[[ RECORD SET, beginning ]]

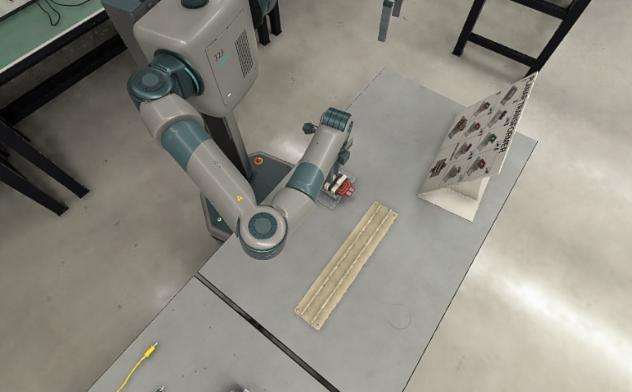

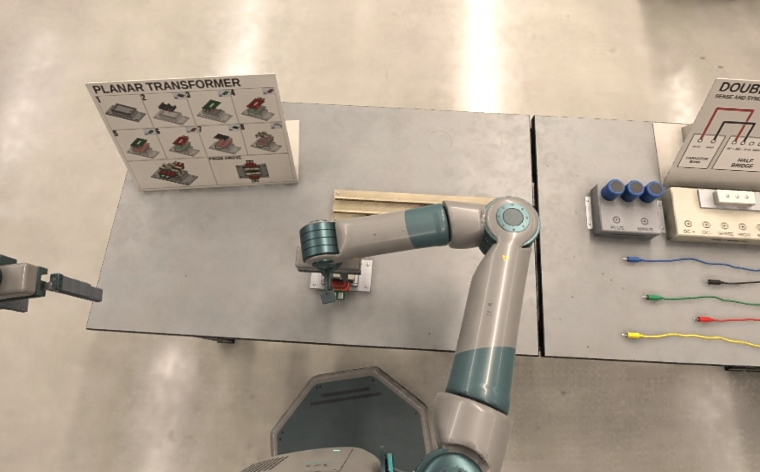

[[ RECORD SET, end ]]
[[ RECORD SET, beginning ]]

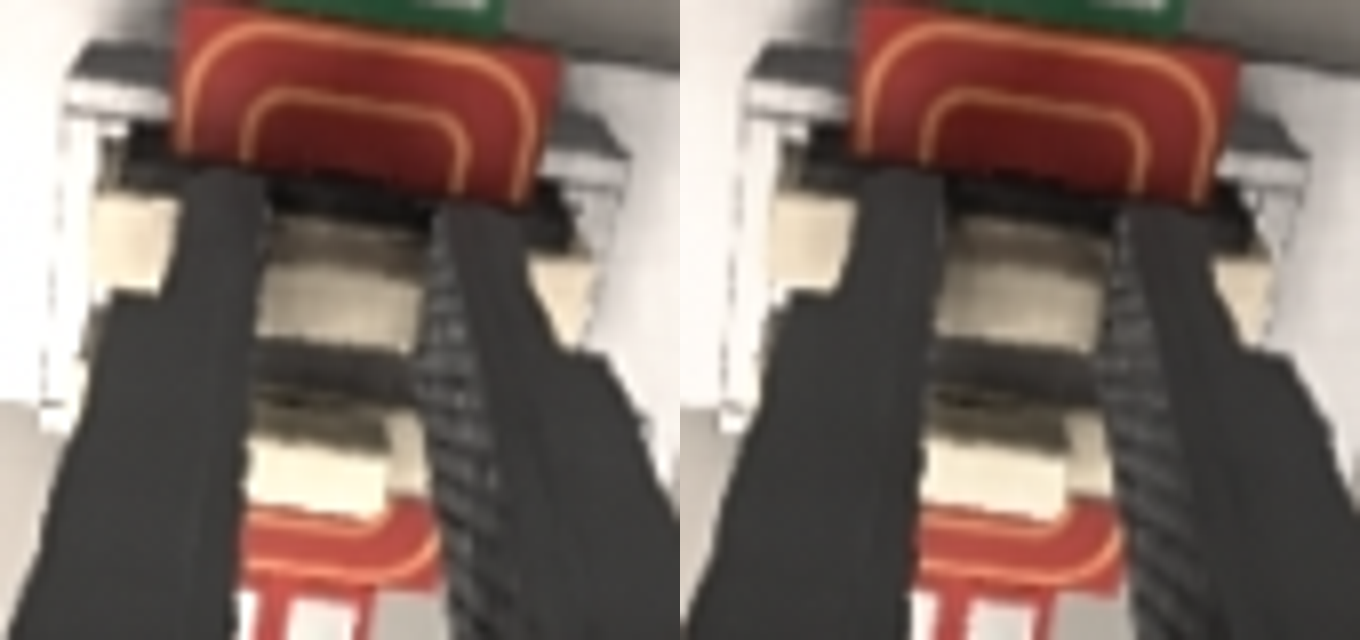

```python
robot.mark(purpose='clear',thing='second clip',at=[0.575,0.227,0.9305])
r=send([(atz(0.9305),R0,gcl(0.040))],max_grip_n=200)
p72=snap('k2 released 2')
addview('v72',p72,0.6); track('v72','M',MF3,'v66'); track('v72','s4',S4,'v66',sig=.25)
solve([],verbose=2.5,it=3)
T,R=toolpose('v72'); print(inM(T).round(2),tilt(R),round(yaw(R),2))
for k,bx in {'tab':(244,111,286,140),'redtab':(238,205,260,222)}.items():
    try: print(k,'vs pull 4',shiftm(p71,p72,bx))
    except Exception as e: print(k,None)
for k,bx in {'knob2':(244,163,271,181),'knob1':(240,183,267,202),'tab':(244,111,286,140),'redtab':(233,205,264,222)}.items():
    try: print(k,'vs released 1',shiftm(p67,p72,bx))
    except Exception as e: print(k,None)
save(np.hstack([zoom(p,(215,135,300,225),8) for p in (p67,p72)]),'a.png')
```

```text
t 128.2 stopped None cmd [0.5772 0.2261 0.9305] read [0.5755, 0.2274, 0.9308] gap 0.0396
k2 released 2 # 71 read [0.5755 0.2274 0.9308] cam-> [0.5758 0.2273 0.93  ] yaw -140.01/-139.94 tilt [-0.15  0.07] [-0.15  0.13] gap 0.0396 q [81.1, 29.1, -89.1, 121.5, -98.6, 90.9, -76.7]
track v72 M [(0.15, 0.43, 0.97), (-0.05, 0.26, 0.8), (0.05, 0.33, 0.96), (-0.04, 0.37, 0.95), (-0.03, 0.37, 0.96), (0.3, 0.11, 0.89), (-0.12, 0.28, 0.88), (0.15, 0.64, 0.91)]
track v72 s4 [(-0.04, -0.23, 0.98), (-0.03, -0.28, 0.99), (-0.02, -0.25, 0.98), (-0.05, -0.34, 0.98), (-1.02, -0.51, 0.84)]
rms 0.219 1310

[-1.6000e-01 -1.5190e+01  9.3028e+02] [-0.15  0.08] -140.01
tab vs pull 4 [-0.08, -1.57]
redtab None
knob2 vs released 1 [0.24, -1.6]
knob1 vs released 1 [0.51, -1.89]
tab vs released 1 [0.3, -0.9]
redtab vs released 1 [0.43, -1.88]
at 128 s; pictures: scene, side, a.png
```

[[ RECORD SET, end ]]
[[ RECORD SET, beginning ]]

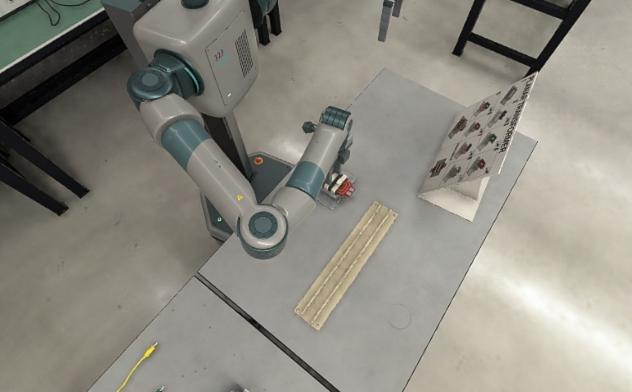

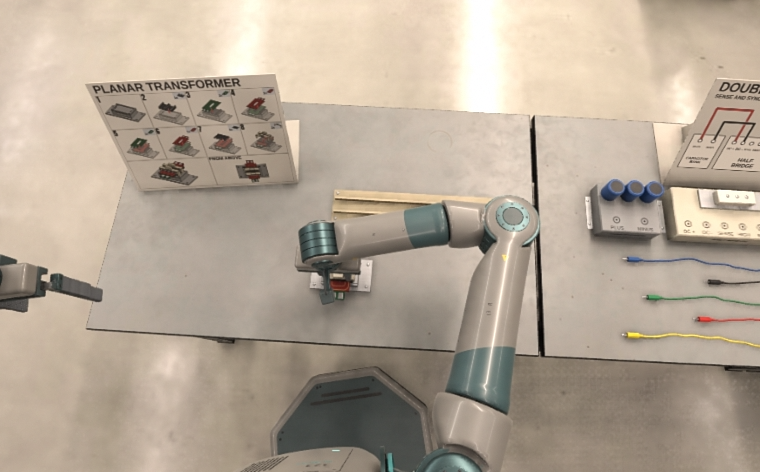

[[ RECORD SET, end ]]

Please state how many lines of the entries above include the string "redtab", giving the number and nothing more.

4